Quantitative research methods of essay writer are used to collect data with numbers rather than words. Quantitative data is collected by human inference and observational study in a controlled environment; the participants are exposed to identical conditions, so that their responses can be compared from one subject to another. The aim of the quantitative research method (QRM) is to use statistical tests and mathematical models in order to give general knowledge on a wide range of social policy issues such as economy, education and health improvement.

This article focuses more on what the QRM definition is. Quantitative research also known as empirical statistics involves collection or measurement of numerical data for analysis which will then lead to conclusions based on the findings.


In most cases, these researches involve using surveys, interviews, field trips, questionnaires and other statistical methods. All these forms of data collection rely on a specific sample population rather than the entire population comprising the social system under study. Quantitative research is based on scientific methodology based on positivism which means that it should not be influenced by any external factors such as emotion or biased views or opinions.

The following are some major stages in quantitative research method:

  1. Subject Selection – Highly trained researchers will select random subjects from the target population in order to ensure that all socio-economic groups are represented and there is equal representation among males and females in a sample size where one third represent male gender while two thirds represent female gender. The chosen subjects should be aged between 18–68 years with a 3 years gap in age variation.

  2. Field Work – The selected subjects will be asked to participate and fill the survey questionnaires with factual information. The required number of questionnaires should fall within any random range as determined by essay writer free research team, assuming that a sample size of 50 is adequate to determine an average cost of living across a country or a region.

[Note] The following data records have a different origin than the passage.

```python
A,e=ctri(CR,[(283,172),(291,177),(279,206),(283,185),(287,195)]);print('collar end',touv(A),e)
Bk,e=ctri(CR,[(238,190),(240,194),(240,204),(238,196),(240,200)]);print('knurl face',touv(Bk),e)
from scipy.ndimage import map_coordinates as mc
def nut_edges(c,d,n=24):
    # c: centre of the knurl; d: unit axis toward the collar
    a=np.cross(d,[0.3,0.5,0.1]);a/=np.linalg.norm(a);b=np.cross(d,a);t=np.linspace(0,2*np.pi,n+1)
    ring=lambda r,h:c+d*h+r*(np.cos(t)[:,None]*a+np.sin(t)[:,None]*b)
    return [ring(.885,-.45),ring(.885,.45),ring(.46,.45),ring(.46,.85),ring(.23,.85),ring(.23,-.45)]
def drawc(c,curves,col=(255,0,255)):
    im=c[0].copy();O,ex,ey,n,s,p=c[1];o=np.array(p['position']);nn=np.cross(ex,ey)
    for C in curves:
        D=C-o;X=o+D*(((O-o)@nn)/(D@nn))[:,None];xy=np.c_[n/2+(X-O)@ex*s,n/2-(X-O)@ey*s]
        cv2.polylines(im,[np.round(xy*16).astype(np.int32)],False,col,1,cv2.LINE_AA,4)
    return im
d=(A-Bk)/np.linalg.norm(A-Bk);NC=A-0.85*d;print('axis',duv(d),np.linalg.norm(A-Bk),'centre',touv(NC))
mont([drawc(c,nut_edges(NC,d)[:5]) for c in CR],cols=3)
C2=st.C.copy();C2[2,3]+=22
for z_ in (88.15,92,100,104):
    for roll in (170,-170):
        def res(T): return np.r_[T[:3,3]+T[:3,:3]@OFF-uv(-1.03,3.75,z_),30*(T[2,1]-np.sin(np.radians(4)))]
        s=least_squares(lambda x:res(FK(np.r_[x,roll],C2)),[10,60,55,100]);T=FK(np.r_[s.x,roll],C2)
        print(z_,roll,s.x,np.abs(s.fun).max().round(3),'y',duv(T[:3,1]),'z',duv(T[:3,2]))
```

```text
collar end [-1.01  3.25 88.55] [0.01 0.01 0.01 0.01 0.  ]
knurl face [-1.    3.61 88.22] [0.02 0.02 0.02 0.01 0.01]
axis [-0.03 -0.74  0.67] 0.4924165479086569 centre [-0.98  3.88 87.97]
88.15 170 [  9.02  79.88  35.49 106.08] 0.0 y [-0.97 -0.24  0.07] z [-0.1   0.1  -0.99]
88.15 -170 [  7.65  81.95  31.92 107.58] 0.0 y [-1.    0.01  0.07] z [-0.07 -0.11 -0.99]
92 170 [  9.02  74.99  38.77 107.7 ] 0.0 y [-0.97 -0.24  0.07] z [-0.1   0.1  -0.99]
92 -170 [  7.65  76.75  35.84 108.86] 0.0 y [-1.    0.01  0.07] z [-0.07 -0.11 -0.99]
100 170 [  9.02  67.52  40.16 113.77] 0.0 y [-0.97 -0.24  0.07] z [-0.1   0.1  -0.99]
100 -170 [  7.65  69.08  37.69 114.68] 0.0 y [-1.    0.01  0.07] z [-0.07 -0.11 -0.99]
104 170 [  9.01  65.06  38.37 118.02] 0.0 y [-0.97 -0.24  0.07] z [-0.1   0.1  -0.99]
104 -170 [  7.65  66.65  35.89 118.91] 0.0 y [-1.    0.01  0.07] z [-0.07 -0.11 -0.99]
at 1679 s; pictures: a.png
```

  3. Data entry and analysis – All statistical data collected from the surveys should be entered into a computer database and analyzed using statistical software packages which allow for manipulation of data so that information can be presented in tables and charts graphs which can then lead to conclusions reached on issues raised during the research process. This methodology has been successfully used worldwide in all field researches conducted before making decisions with regard to social issues such as education, health and well being of the public.

Another similar definition can be used in this article which states that "Quantitative research refers to the systematic gathering and analysis of numerical data through application of scientific methods like surveys, questionnaires, experiments or observation." Quantitative research is usually conducted with population samples generated from a larger pool of subjects for purposes of generalization. The size of the sample must be sufficient enough to allow an adequate degree of precision in testing the hypothesis raised by the study design. More often than not, quantitative research relies heavily on statistical inference instead of more traditional approaches like case studies or field work whose results can then be replicated across other contexts.

To understand exactly what a quantitative research method is, you need to examine its definition. According to the literature, the quantitative research method is one of the two major ways that a researcher can study and analyze an issue or phenomenon in terms of both its content and its relationship with other related variables.

The most common approach to conducting qualitative research is known as grounded theory methodology by free essay writer team, which was developed by sociologist Max Glaser in the 1960s. Grounded theory relies on coding data through close and repeated readings; reorganizing the data; defining concepts, labels, relationships and dimensions within the data; identifying categories (or themes); testing out emerging codes or categories against new observations; comparing meanings across people; constant comparison during analysis of field notes, documents, pictures etc.; translating into written language for others to understand; and, finally, constant comparison.